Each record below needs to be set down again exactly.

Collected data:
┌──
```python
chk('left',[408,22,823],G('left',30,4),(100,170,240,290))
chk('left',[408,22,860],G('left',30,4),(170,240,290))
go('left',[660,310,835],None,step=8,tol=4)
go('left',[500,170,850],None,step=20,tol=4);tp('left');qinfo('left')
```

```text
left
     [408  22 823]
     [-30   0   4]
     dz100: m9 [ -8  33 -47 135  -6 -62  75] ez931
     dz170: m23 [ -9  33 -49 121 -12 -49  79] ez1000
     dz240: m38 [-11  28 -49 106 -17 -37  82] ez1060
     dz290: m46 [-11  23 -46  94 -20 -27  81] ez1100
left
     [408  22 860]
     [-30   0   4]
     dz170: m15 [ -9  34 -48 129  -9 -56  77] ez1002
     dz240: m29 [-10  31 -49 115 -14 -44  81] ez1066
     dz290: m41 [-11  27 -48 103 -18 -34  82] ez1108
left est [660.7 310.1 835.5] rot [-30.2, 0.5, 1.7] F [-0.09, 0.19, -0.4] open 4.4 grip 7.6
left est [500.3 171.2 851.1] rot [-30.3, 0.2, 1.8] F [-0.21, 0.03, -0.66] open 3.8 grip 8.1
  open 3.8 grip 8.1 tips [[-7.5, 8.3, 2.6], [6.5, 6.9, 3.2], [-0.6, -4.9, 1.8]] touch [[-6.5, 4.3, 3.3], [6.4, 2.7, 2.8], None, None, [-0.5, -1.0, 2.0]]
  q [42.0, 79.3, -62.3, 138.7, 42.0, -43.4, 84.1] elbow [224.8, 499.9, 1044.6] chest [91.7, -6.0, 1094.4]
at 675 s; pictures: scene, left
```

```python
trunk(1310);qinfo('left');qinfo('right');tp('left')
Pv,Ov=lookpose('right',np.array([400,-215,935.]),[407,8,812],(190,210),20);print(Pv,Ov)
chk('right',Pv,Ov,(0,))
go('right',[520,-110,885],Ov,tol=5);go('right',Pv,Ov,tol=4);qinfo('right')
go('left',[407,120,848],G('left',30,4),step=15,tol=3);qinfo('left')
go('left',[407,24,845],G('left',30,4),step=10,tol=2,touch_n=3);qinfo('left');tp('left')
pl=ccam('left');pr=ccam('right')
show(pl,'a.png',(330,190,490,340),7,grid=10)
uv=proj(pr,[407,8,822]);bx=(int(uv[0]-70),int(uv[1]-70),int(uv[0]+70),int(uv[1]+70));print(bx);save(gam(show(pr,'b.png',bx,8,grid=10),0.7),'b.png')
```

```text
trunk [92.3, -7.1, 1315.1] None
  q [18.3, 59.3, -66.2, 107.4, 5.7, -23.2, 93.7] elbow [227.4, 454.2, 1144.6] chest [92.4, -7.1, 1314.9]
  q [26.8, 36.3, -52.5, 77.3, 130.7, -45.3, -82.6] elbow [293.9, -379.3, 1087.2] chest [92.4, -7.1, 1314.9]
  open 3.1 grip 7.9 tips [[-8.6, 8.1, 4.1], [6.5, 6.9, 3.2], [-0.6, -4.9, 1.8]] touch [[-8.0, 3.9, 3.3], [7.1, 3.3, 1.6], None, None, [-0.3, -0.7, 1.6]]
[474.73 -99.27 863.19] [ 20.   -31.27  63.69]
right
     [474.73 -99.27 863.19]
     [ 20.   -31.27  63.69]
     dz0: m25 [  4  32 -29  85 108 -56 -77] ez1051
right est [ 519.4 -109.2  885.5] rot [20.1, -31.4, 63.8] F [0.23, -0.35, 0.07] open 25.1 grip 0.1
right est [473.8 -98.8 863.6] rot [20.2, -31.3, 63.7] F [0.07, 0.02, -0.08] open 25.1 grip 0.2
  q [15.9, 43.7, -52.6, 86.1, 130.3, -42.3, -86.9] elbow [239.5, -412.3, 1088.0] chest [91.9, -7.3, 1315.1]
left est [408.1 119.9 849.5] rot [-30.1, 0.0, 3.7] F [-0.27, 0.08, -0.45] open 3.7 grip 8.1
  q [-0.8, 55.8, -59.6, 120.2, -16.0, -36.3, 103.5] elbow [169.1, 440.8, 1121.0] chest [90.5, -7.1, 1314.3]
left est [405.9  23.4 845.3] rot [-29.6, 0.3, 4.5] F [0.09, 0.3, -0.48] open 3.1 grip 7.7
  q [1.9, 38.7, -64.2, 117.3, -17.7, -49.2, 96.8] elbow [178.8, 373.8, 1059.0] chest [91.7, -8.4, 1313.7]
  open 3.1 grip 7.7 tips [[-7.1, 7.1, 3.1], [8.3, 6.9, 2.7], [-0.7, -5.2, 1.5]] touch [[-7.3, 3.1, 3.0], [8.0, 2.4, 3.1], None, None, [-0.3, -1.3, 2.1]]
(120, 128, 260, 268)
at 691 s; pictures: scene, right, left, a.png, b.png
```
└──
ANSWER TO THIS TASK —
```python
chk('left',[408,22,823],G('left',30,4),(100,170,240,290))
chk('left',[408,22,860],G('left',30,4),(170,240,290))
go('left',[660,310,835],None,step=8,tol=4)
go('left',[500,170,850],None,step=20,tol=4);tp('left');qinfo('left')
```

```text
left
     [408  22 823]
     [-30   0   4]
     dz100: m9 [ -8  33 -47 135  -6 -62  75] ez931
     dz170: m23 [ -9  33 -49 121 -12 -49  79] ez1000
     dz240: m38 [-11  28 -49 106 -17 -37  82] ez1060
     dz290: m46 [-11  23 -46  94 -20 -27  81] ez1100
left
     [408  22 860]
     [-30   0   4]
     dz170: m15 [ -9  34 -48 129  -9 -56  77] ez1002
     dz240: m29 [-10  31 -49 115 -14 -44  81] ez1066
     dz290: m41 [-11  27 -48 103 -18 -34  82] ez1108
left est [660.7 310.1 835.5] rot [-30.2, 0.5, 1.7] F [-0.09, 0.19, -0.4] open 4.4 grip 7.6
left est [500.3 171.2 851.1] rot [-30.3, 0.2, 1.8] F [-0.21, 0.03, -0.66] open 3.8 grip 8.1
  open 3.8 grip 8.1 tips [[-7.5, 8.3, 2.6], [6.5, 6.9, 3.2], [-0.6, -4.9, 1.8]] touch [[-6.5, 4.3, 3.3], [6.4, 2.7, 2.8], None, None, [-0.5, -1.0, 2.0]]
  q [42.0, 79.3, -62.3, 138.7, 42.0, -43.4, 84.1] elbow [224.8, 499.9, 1044.6] chest [91.7, -6.0, 1094.4]
at 675 s; pictures: scene, left
```

```python
trunk(1310);qinfo('left');qinfo('right');tp('left')
Pv,Ov=lookpose('right',np.array([400,-215,935.]),[407,8,812],(190,210),20);print(Pv,Ov)
chk('right',Pv,Ov,(0,))
go('right',[520,-110,885],Ov,tol=5);go('right',Pv,Ov,tol=4);qinfo('right')
go('left',[407,120,848],G('left',30,4),step=15,tol=3);qinfo('left')
go('left',[407,24,845],G('left',30,4),step=10,tol=2,touch_n=3);qinfo('left');tp('left')
pl=ccam('left');pr=ccam('right')
show(pl,'a.png',(330,190,490,340),7,grid=10)
uv=proj(pr,[407,8,822]);bx=(int(uv[0]-70),int(uv[1]-70),int(uv[0]+70),int(uv[1]+70));print(bx);save(gam(show(pr,'b.png',bx,8,grid=10),0.7),'b.png')
```

```text
trunk [92.3, -7.1, 1315.1] None
  q [18.3, 59.3, -66.2, 107.4, 5.7, -23.2, 93.7] elbow [227.4, 454.2, 1144.6] chest [92.4, -7.1, 1314.9]
  q [26.8, 36.3, -52.5, 77.3, 130.7, -45.3, -82.6] elbow [293.9, -379.3, 1087.2] chest [92.4, -7.1, 1314.9]
  open 3.1 grip 7.9 tips [[-8.6, 8.1, 4.1], [6.5, 6.9, 3.2], [-0.6, -4.9, 1.8]] touch [[-8.0, 3.9, 3.3], [7.1, 3.3, 1.6], None, None, [-0.3, -0.7, 1.6]]
[474.73 -99.27 863.19] [ 20.   -31.27  63.69]
right
     [474.73 -99.27 863.19]
     [ 20.   -31.27  63.69]
     dz0: m25 [  4  32 -29  85 108 -56 -77] ez1051
right est [ 519.4 -109.2  885.5] rot [20.1, -31.4, 63.8] F [0.23, -0.35, 0.07] open 25.1 grip 0.1
right est [473.8 -98.8 863.6] rot [20.2, -31.3, 63.7] F [0.07, 0.02, -0.08] open 25.1 grip 0.2
  q [15.9, 43.7, -52.6, 86.1, 130.3, -42.3, -86.9] elbow [239.5, -412.3, 1088.0] chest [91.9, -7.3, 1315.1]
left est [408.1 119.9 849.5] rot [-30.1, 0.0, 3.7] F [-0.27, 0.08, -0.45] open 3.7 grip 8.1
  q [-0.8, 55.8, -59.6, 120.2, -16.0, -36.3, 103.5] elbow [169.1, 440.8, 1121.0] chest [90.5, -7.1, 1314.3]
left est [405.9  23.4 845.3] rot [-29.6, 0.3, 4.5] F [0.09, 0.3, -0.48] open 3.1 grip 7.7
  q [1.9, 38.7, -64.2, 117.3, -17.7, -49.2, 96.8] elbow [178.8, 373.8, 1059.0] chest [91.7, -8.4, 1313.7]
  open 3.1 grip 7.7 tips [[-7.1, 7.1, 3.1], [8.3, 6.9, 2.7], [-0.7, -5.2, 1.5]] touch [[-7.3, 3.1, 3.0], [8.0, 2.4, 3.1], None, None, [-0.3, -1.3, 2.1]]
(120, 128, 260, 268)
at 691 s; pictures: scene, right, left, a.png, b.png
```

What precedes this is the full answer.